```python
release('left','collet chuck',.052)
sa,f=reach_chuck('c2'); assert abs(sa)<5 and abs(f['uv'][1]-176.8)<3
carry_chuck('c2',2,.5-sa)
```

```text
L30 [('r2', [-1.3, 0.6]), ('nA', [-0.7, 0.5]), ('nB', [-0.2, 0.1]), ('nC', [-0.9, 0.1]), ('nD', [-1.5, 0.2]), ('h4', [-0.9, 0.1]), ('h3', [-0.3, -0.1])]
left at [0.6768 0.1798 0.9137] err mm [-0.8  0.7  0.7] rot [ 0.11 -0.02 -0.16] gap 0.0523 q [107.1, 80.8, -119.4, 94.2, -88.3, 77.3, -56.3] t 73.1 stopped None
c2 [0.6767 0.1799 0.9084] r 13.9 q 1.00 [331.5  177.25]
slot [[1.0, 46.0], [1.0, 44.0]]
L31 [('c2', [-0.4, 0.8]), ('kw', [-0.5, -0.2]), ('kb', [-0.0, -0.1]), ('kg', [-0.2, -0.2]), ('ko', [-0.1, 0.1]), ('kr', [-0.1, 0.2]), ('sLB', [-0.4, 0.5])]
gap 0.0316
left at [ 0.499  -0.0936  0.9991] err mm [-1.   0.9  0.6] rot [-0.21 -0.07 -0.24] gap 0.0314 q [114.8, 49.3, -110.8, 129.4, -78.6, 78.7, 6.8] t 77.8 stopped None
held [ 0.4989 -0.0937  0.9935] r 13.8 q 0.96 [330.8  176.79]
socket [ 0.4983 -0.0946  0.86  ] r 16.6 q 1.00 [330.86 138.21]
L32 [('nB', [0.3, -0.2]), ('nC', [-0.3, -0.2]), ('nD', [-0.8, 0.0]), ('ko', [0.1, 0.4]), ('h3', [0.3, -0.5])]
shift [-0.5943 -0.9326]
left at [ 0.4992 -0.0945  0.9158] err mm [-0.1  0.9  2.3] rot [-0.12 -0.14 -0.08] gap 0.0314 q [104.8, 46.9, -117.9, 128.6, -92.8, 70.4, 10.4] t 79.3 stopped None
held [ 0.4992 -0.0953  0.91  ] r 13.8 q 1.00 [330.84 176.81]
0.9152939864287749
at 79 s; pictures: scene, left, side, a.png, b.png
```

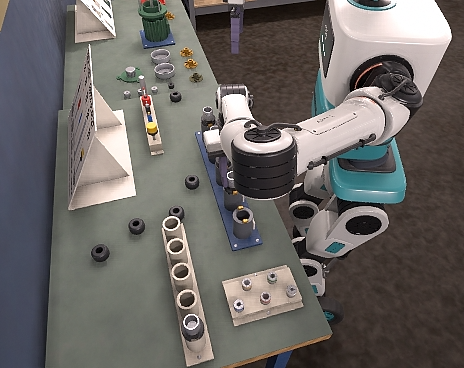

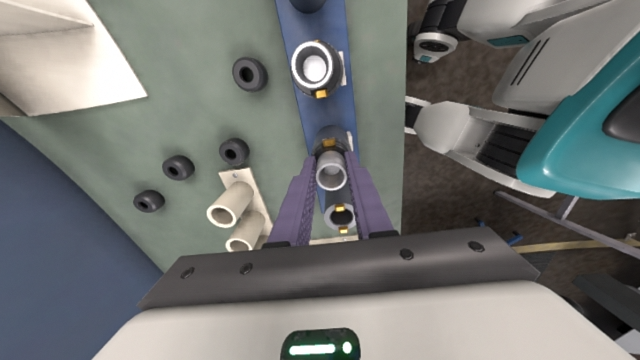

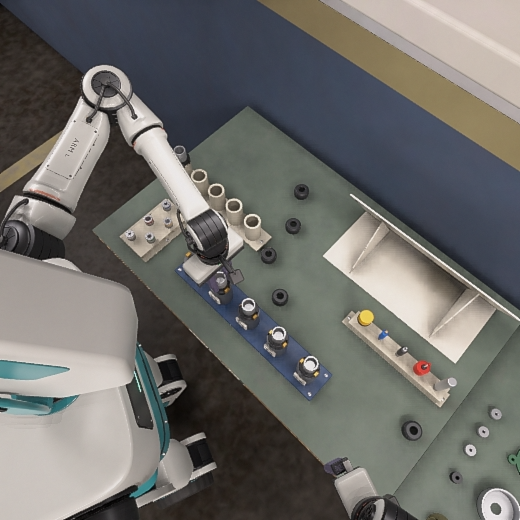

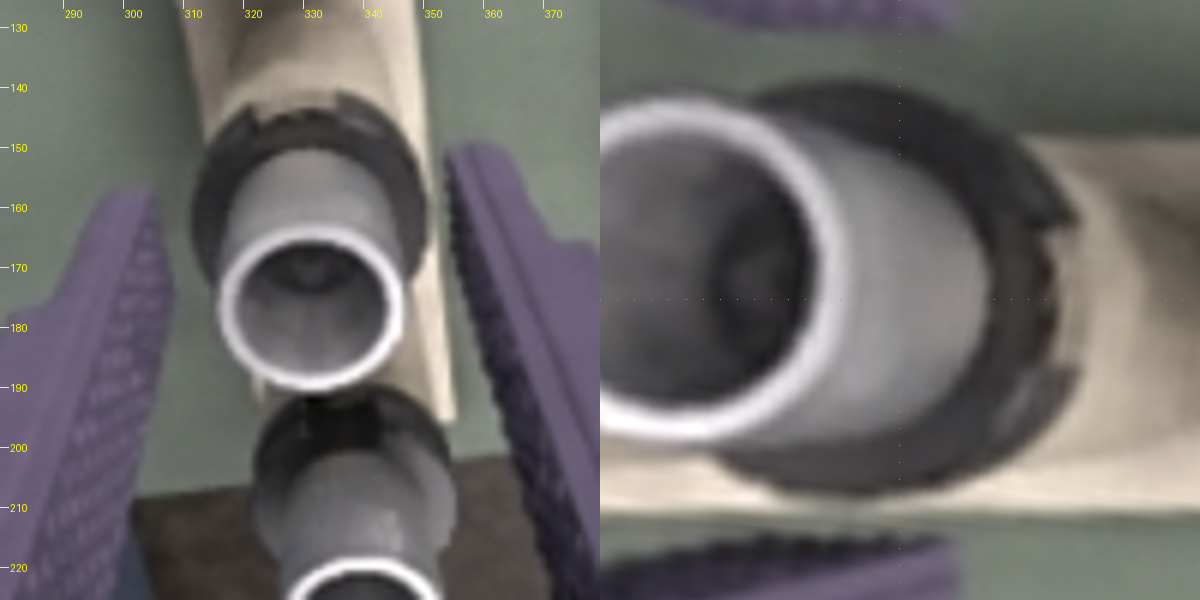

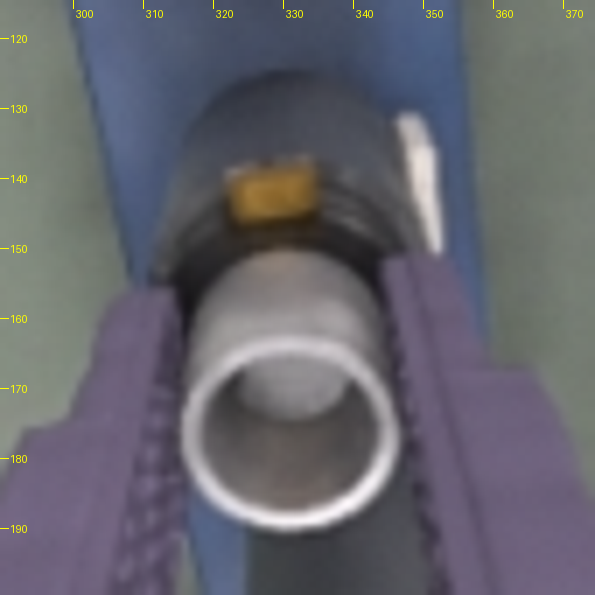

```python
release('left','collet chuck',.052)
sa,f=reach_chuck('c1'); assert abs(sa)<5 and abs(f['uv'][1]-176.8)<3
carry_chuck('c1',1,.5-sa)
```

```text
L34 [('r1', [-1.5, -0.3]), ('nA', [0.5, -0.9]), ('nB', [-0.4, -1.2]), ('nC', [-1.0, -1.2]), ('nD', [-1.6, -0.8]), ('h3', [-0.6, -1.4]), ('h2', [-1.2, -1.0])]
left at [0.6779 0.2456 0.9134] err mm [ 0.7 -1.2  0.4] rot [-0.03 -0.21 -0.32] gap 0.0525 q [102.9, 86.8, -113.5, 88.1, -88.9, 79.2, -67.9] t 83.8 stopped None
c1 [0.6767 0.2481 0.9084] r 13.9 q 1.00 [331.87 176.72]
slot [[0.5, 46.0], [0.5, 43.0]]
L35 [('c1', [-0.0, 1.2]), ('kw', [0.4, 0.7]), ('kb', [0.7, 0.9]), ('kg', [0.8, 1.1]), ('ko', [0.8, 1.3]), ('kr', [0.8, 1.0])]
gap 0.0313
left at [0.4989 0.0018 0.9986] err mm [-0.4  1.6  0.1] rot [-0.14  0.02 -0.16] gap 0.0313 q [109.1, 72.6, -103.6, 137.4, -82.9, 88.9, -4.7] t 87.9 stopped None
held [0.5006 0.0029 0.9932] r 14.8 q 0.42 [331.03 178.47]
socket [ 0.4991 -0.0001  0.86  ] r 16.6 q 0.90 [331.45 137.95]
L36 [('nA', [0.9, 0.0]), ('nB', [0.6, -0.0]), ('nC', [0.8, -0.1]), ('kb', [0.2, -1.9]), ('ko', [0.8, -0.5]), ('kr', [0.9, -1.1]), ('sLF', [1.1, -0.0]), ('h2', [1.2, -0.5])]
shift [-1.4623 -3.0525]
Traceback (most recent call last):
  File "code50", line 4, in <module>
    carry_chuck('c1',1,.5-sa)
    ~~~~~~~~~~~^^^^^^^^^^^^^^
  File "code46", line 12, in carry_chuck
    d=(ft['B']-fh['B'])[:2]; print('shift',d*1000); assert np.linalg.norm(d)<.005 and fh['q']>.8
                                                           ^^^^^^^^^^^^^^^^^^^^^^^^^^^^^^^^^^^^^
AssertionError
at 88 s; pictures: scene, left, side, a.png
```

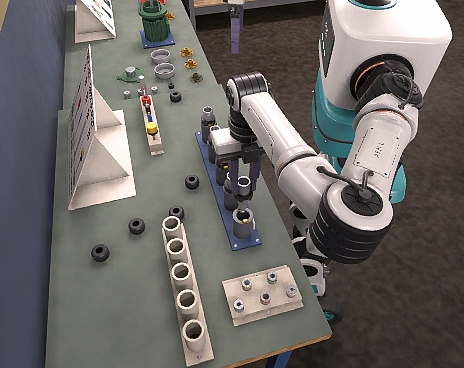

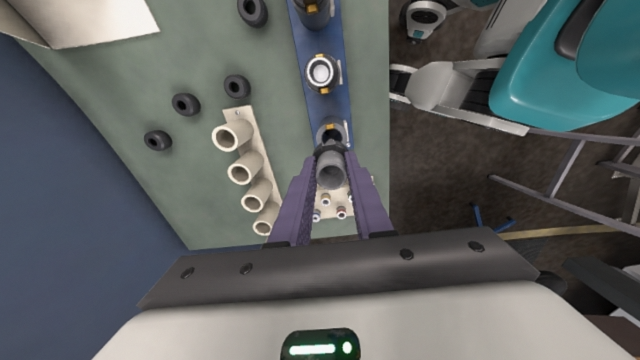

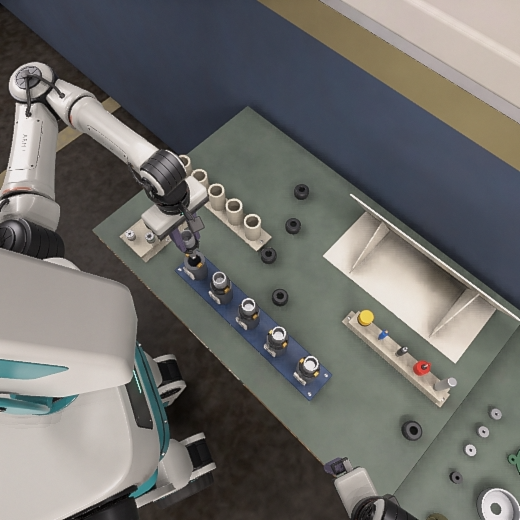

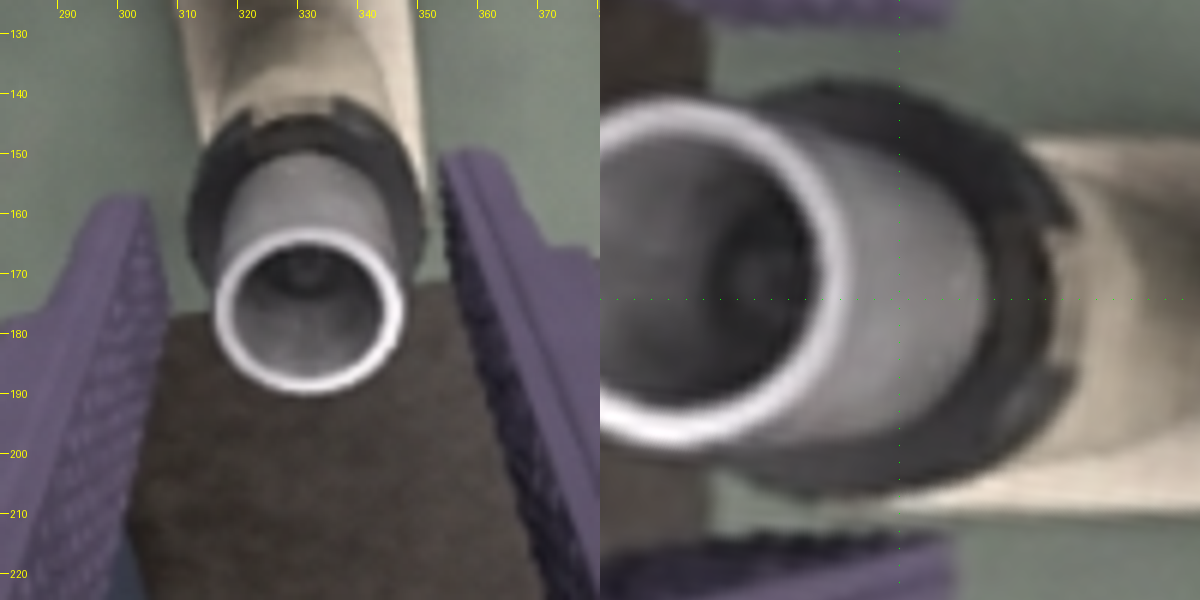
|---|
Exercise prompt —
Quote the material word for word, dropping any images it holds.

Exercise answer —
```python
release('left','collet chuck',.052)
sa,f=reach_chuck('c2'); assert abs(sa)<5 and abs(f['uv'][1]-176.8)<3
carry_chuck('c2',2,.5-sa)
```

```text
L30 [('r2', [-1.3, 0.6]), ('nA', [-0.7, 0.5]), ('nB', [-0.2, 0.1]), ('nC', [-0.9, 0.1]), ('nD', [-1.5, 0.2]), ('h4', [-0.9, 0.1]), ('h3', [-0.3, -0.1])]
left at [0.6768 0.1798 0.9137] err mm [-0.8  0.7  0.7] rot [ 0.11 -0.02 -0.16] gap 0.0523 q [107.1, 80.8, -119.4, 94.2, -88.3, 77.3, -56.3] t 73.1 stopped None
c2 [0.6767 0.1799 0.9084] r 13.9 q 1.00 [331.5  177.25]
slot [[1.0, 46.0], [1.0, 44.0]]
L31 [('c2', [-0.4, 0.8]), ('kw', [-0.5, -0.2]), ('kb', [-0.0, -0.1]), ('kg', [-0.2, -0.2]), ('ko', [-0.1, 0.1]), ('kr', [-0.1, 0.2]), ('sLB', [-0.4, 0.5])]
gap 0.0316
left at [ 0.499  -0.0936  0.9991] err mm [-1.   0.9  0.6] rot [-0.21 -0.07 -0.24] gap 0.0314 q [114.8, 49.3, -110.8, 129.4, -78.6, 78.7, 6.8] t 77.8 stopped None
held [ 0.4989 -0.0937  0.9935] r 13.8 q 0.96 [330.8  176.79]
socket [ 0.4983 -0.0946  0.86  ] r 16.6 q 1.00 [330.86 138.21]
L32 [('nB', [0.3, -0.2]), ('nC', [-0.3, -0.2]), ('nD', [-0.8, 0.0]), ('ko', [0.1, 0.4]), ('h3', [0.3, -0.5])]
shift [-0.5943 -0.9326]
left at [ 0.4992 -0.0945  0.9158] err mm [-0.1  0.9  2.3] rot [-0.12 -0.14 -0.08] gap 0.0314 q [104.8, 46.9, -117.9, 128.6, -92.8, 70.4, 10.4] t 79.3 stopped None
held [ 0.4992 -0.0953  0.91  ] r 13.8 q 1.00 [330.84 176.81]
0.9152939864287749
at 79 s; pictures: scene, left, side, a.png, b.png
```






```python
release('left','collet chuck',.052)
sa,f=reach_chuck('c1'); assert abs(sa)<5 and abs(f['uv'][1]-176.8)<3
carry_chuck('c1',1,.5-sa)
```

```text
L34 [('r1', [-1.5, -0.3]), ('nA', [0.5, -0.9]), ('nB', [-0.4, -1.2]), ('nC', [-1.0, -1.2]), ('nD', [-1.6, -0.8]), ('h3', [-0.6, -1.4]), ('h2', [-1.2, -1.0])]
left at [0.6779 0.2456 0.9134] err mm [ 0.7 -1.2  0.4] rot [-0.03 -0.21 -0.32] gap 0.0525 q [102.9, 86.8, -113.5, 88.1, -88.9, 79.2, -67.9] t 83.8 stopped None
c1 [0.6767 0.2481 0.9084] r 13.9 q 1.00 [331.87 176.72]
slot [[0.5, 46.0], [0.5, 43.0]]
L35 [('c1', [-0.0, 1.2]), ('kw', [0.4, 0.7]), ('kb', [0.7, 0.9]), ('kg', [0.8, 1.1]), ('ko', [0.8, 1.3]), ('kr', [0.8, 1.0])]
gap 0.0313
left at [0.4989 0.0018 0.9986] err mm [-0.4  1.6  0.1] rot [-0.14  0.02 -0.16] gap 0.0313 q [109.1, 72.6, -103.6, 137.4, -82.9, 88.9, -4.7] t 87.9 stopped None
held [0.5006 0.0029 0.9932] r 14.8 q 0.42 [331.03 178.47]
socket [ 0.4991 -0.0001  0.86  ] r 16.6 q 0.90 [331.45 137.95]
L36 [('nA', [0.9, 0.0]), ('nB', [0.6, -0.0]), ('nC', [0.8, -0.1]), ('kb', [0.2, -1.9]), ('ko', [0.8, -0.5]), ('kr', [0.9, -1.1]), ('sLF', [1.1, -0.0]), ('h2', [1.2, -0.5])]
shift [-1.4623 -3.0525]
Traceback (most recent call last):
  File "code50", line 4, in <module>
    carry_chuck('c1',1,.5-sa)
    ~~~~~~~~~~~^^^^^^^^^^^^^^
  File "code46", line 12, in carry_chuck
    d=(ft['B']-fh['B'])[:2]; print('shift',d*1000); assert np.linalg.norm(d)<.005 and fh['q']>.8
                                                           ^^^^^^^^^^^^^^^^^^^^^^^^^^^^^^^^^^^^^
AssertionError
at 88 s; pictures: scene, left, side, a.png
```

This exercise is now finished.